Ino membalik daging-daging di atas pemanggangan di depannya. "Maaf saja, aku tidak tertarik denganmu. Lagi pula, aku sudah punya Sai~"
"Cih, si Senyum Palsu itu," desis Sakura, berpura-pura cemburu atas ucapan Ino yang membangga-banggakan manusia pucat itu.
Mereka berempat kembali menukar pandangan lalu tertawa serempak. Tak tahan dengan rasa menggelitik di perutnya, Ino pun menepuk-nepuk tatami yang menjadi alas dudukannya. Perlahan, tatapan gadis ber-pony tail itu melembut, seiring dengan tawanya yang mulai terhenti. "Cari yang benar-benar pas, Sakura."
Benar-benar pas?
Sakura mengunyah makanannya sambil menatap Ino sedikit heran. "Ya, yang benar-benar cocok untukmu," tambah Tenten semangat. Di sebelah Sakura, Hinata mengangguk setuju.

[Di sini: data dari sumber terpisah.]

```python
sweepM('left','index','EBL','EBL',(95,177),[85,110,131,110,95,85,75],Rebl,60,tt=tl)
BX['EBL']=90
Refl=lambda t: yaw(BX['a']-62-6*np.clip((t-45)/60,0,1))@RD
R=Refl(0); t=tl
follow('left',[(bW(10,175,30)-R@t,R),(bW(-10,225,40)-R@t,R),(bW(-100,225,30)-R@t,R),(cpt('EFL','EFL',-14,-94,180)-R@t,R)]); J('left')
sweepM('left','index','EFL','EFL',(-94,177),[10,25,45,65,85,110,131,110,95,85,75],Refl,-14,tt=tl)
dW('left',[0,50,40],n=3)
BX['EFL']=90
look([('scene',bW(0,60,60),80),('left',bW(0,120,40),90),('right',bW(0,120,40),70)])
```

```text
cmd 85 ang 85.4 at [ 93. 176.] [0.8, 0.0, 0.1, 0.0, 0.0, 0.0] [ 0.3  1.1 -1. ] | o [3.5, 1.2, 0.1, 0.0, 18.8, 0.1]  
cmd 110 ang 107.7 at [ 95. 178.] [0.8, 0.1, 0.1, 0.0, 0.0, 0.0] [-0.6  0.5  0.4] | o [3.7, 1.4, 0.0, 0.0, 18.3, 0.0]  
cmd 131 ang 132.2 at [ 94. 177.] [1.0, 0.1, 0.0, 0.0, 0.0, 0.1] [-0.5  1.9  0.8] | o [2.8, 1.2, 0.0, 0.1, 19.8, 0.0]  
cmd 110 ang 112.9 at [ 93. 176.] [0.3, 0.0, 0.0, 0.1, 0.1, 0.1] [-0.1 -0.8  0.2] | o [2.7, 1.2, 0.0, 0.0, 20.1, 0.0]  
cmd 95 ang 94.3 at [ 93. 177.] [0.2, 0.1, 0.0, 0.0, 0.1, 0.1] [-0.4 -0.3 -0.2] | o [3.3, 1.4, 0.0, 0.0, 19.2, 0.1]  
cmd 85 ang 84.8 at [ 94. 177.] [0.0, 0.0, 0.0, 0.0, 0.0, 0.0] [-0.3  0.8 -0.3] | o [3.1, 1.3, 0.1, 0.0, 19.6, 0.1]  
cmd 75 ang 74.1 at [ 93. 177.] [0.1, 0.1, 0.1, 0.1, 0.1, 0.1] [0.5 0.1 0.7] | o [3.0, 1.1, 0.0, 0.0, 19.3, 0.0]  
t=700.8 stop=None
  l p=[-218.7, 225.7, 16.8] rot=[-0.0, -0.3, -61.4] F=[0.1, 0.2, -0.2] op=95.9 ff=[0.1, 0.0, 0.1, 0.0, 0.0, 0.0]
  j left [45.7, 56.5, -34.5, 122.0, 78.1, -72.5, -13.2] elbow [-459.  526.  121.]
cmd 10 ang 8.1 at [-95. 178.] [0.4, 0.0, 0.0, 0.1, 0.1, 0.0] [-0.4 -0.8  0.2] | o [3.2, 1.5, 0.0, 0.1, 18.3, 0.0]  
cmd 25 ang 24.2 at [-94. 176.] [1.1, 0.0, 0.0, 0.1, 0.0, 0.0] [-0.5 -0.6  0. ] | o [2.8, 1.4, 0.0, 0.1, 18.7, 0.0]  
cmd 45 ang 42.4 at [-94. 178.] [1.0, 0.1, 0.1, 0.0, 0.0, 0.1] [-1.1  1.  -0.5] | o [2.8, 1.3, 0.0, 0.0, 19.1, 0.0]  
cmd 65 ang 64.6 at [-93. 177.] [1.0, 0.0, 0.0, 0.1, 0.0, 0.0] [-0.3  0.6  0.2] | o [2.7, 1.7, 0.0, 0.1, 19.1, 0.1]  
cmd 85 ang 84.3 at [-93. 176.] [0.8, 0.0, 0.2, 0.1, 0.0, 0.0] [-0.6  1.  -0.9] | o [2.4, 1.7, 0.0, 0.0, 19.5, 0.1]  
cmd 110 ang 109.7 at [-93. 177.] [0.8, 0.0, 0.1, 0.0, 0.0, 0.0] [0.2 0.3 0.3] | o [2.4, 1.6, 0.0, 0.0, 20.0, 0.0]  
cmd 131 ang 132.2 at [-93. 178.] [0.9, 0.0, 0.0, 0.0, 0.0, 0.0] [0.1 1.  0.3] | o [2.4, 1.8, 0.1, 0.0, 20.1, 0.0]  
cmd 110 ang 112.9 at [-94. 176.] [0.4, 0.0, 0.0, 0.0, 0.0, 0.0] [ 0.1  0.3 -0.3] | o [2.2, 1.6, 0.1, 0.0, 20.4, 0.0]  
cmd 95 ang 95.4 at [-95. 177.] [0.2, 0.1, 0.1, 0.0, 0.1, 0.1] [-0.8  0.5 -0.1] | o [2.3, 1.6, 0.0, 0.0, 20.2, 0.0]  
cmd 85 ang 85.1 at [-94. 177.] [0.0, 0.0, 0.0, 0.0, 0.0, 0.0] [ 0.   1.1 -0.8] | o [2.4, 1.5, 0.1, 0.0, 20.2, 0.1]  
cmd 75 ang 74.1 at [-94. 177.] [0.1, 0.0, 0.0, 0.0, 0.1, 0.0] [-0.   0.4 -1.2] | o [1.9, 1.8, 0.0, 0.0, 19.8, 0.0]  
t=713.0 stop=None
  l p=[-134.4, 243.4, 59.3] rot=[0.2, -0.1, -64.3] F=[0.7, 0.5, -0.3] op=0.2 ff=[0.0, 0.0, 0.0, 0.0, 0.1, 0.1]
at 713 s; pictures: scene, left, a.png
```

Ketiga gadis itu menyadari perubahan di raut wajah sang Haruno—ekspresinya jadi sedikit lebih sendu dibanding tadi.
"Demi memperbaiki keturunan, kau harus mencari pemuda yang tampan~" iming-iming Ino, memecah khayalan Sakura yang sedikit melenceng dari yang seharusnya.
Gadis berambut pendek itu mengernyit, "Tampan?" Secara spontan, pikirannya langsung terbang menuju sesosok pemuda tertampan yang selama ini ia idamkan—hei, di mata Haruno Sakura, dialah lelaki tertampan yang pernah ada, dilarang protes!
Melihat gelagat aneh Sakura yang menggeleng-geleng absurd, Ino pun kembali buka mulut, "Memang kenapa? Kau tidak ingin punya suami yang tampan?"
Tenten dan Hinata memandang Sakura bingung, gadis berambut soft pink itu langsung salah tingkah kembali. "Err—etto, bukan begi—"
"Kalau begitu, cari yang tampan, Forehead!"
.
Selagi kaum hawa itu sibuk menjejali Sakura dengan tuntutan kriteria 'pas' calon suaminya kelak, di sekat belakang, kegaduhan kembali terjadi. Duo pemuda yang identik dengan warna hijau-oranye saling mendorong-dorong sembari menempelkan kuping mereka di permukaan sekat yang membatasi tempat mereka dengan tempat para kunoichi di depan itu.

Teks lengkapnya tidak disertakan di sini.